“Graduate education in the department of Microbiology and Immunology at Wake Forest appealed to me on many levels. The high regard held for the university from professors at my undergraduate institution initially brought me to look at Wake Forest. However upon a visit and interviews with the faculty I was impressed with the department’s commitment to graduate education as well as each individual professors’ commitment to the students. On top of the intense commitment to students, the quality of research being performed at Wake Forest assures students amazing opportunities to make contributions to our field of study.”

Identification of the human-specific factor at the RUNX1 locus required for the function of the adenovirus E4orf6–E1B-55K protein complex

The E1B-55K and E4orf6 proteins are key regulators expressed early during adenovirus infection.
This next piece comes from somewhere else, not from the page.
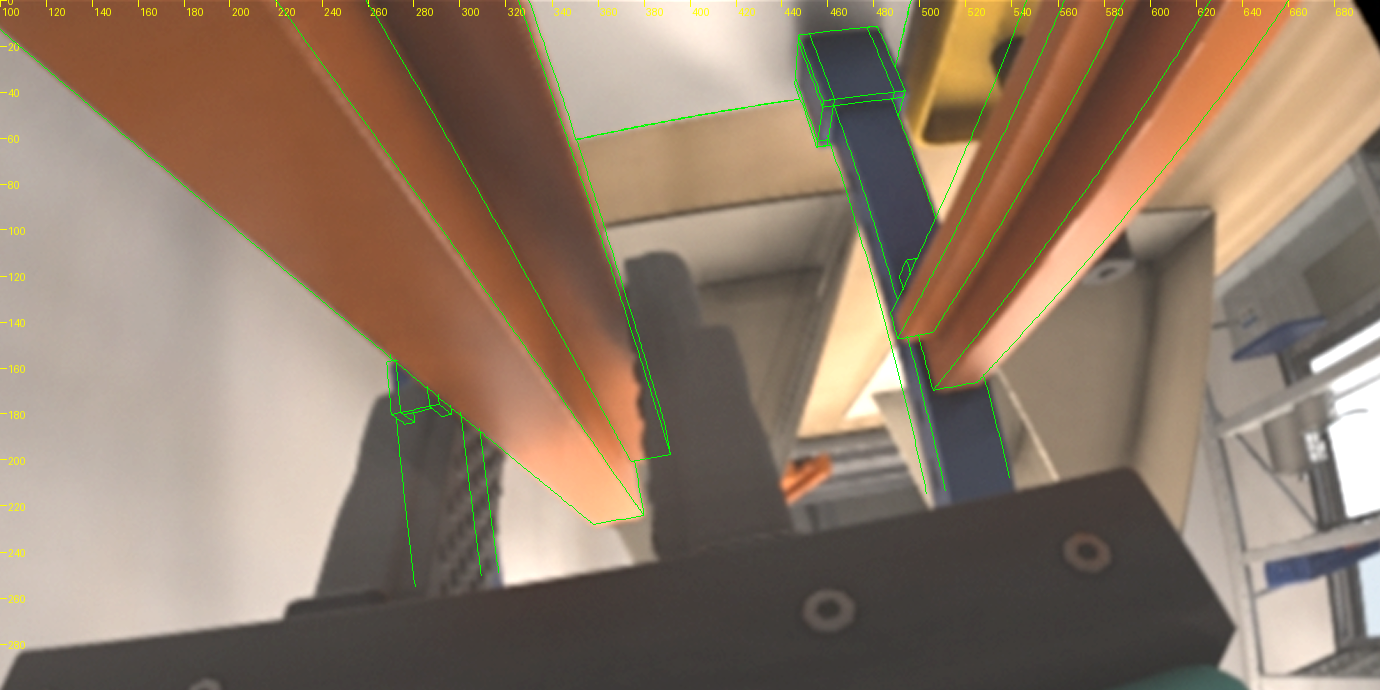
These proteins form a physical complex that promotes the specific export of viral mRNAs from the nucleus while blocking the export of most cellular mRNAs. These proteins bind each other weakly in vitro. However, in the cell, the E4orf6 protein changes the localization of the E1B-55K protein from cytoplasmic to nuclear. This apparent interaction is enhanced in primate cell lines but diminished in rodent cell lines. Therefore it has been hypothesized that species-specific cellular factors mediate this apparent interaction and are necessary for the E1B-55K and E4orf6 proteins to promote late viral gene expression. Such a candidate factor has been mapped to the RUNX1 locus of human chromosome 21 using somatic cell hybrids. RUNX1 is a complex locus spanning more than 260 kb of DNA and encodes at least 12 different isoforms that are expressed from proximal and distal promoters. An immediate goal of the current research is to identify the form of RUNX1 that contributes to the function of the E4orf6–E1B-55K complex using a combination of immunofluorescence, RNAi, and a modified two-hybrid reporter system. The identification of specific host factors involved in the interaction of E4orf6 and E1B-55K will advance our understanding of the role of this complex and RUNX1 in the context of viral replication and a productive infection.